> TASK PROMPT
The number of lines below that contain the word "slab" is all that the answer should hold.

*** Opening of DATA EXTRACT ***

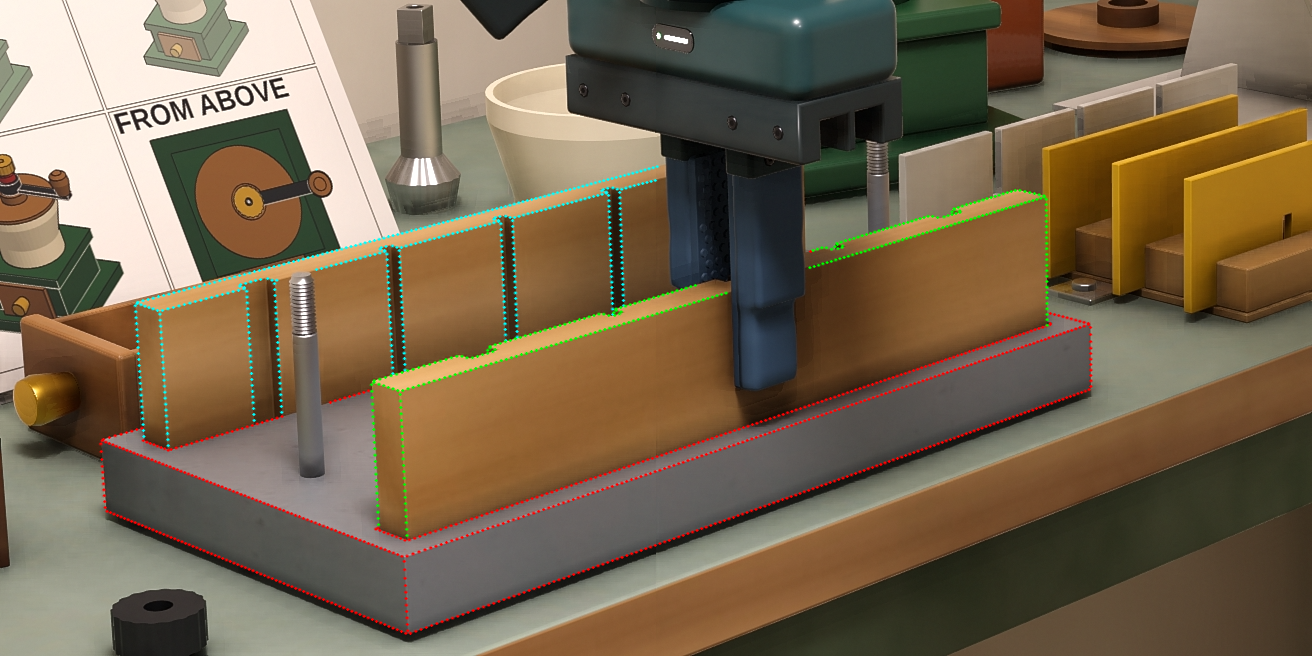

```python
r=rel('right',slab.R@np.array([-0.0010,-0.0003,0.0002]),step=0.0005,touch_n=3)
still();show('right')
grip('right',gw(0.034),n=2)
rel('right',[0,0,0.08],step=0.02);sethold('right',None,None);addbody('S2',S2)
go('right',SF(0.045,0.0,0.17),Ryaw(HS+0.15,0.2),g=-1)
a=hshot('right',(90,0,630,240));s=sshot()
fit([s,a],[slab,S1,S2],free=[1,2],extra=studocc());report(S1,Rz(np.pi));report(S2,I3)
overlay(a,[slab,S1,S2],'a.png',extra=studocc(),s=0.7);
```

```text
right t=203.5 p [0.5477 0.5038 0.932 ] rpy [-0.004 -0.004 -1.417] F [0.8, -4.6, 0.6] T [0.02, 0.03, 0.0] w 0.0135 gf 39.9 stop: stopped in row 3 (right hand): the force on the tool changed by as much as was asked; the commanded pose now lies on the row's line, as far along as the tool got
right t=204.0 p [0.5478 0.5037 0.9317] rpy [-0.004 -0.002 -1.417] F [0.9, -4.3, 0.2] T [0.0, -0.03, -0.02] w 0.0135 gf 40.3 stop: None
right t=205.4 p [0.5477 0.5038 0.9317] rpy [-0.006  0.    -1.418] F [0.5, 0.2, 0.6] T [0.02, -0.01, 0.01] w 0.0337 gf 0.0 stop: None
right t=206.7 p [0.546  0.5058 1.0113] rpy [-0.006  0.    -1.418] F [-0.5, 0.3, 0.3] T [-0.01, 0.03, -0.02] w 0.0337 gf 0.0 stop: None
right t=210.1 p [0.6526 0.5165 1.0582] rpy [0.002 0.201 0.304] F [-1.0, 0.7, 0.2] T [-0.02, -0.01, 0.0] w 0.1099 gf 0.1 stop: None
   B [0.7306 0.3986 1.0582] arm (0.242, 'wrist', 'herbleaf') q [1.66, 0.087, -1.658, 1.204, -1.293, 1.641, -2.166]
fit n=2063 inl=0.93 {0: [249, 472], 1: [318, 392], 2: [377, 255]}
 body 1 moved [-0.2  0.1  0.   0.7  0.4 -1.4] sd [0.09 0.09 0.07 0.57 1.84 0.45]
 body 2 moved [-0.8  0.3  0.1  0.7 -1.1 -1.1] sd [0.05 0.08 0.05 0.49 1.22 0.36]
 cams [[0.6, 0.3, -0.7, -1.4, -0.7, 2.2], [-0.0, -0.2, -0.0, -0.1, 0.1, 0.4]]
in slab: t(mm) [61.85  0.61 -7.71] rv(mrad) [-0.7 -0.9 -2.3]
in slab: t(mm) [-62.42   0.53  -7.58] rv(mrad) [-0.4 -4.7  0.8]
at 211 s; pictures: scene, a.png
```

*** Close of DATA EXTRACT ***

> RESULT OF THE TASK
5